Di Organisasi Supernatural Dunia, Negara C.
Markas organisasi berada di sebuah pulau yang cukup luas dan agak terpencil dari penduduk kota di daratan utama negara. Di pulau itu juga, beberapa kegiatan terjadi dan semuanya terlihat normal. Kecuali pakaian mereka yang seragam menggunakan jubah hitam dengan logo organisasi.
Untuk tidak dicurigai oleh pemerintah, Organisasi Supernatural Dunia tidak pernah berinteraksi dengan banyak orang biasa. Bahkan pulau yang menjadi tempat markas telah dilindungi oleh aura supernatural khusus yang sangat kuat.
Di aula utama markas, seorang pria paruh baya berjubah hitam putih duduk dengan penuh wibawa. Wajahnya tidak terlihat jelas karena terhalang oleh topeng putih yang menutupi hingga pangkal hidungnya.
Pria paruh baya itu adalah pemimpin organisasi yang terkenal memiliki kemampuan tak terduga. Sesekali, pria itu akan mengelus cincin batu giok hitam yang tersemat di jari manis tangan kirinya.
Hanya saja meskipun dia terlihat damai di permukaan, pikirannya berkecamuk. Ada semacam kemarahan yang tak bisa dia luapkan di hadapan banyak anak buahnya. Alhasil, dia hanya bisa menghela napas panjang.

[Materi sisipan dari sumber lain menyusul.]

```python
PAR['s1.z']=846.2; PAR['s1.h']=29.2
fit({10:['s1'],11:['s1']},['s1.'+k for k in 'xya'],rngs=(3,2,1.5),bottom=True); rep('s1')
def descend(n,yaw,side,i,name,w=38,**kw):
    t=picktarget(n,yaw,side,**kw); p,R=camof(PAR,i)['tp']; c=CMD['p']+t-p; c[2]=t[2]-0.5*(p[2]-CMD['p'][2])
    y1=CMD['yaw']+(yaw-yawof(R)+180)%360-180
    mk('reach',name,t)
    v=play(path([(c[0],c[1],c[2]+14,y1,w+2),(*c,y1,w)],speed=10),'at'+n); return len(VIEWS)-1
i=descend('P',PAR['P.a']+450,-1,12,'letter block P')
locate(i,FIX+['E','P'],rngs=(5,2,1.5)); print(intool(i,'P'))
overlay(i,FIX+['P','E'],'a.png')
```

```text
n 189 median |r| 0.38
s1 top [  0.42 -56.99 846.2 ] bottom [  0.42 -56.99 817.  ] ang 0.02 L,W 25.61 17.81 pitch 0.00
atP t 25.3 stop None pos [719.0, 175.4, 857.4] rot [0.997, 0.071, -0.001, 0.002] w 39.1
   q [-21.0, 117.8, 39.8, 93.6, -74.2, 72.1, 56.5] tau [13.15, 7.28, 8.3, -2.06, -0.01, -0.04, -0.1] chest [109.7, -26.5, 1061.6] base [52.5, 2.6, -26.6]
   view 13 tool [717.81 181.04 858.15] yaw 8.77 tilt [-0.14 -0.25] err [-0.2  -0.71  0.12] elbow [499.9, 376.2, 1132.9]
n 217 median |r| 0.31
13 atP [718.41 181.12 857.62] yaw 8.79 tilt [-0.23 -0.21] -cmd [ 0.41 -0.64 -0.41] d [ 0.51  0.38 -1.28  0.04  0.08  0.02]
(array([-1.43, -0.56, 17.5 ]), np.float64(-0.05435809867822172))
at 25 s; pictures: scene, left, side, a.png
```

"Apakah semuanya sudah diselesaikan?" tanyanya pada mereka.
"Ya ... Ya, tuanku. Semuanya telah diselesaikan." Salah satu dari anggota kepercayaan organisasi menjawab, sedikit gemetar di hatinya.
Hanya dengan mendengarkan nada bicara pemimpin mereka, tentu saja tahu jika saat ini pemimpin sangat marah.
Malam sebelumnya, perbatasan organisasi diserang oleh sekelompok orang tidak dikenal. Jelas orang-orang itu tidak diketahui asal-usulnya tapi memiliki kemampuan yang aneh. Awalnya organisasi tidak terlalu memedulikan orang-orang itu. Pemimpin hanya meminta mereka untuk menyingkirkan pengganggu itu. Tapi siapa yang menduga jika orang-orang misterius itu datang untuk mengacau.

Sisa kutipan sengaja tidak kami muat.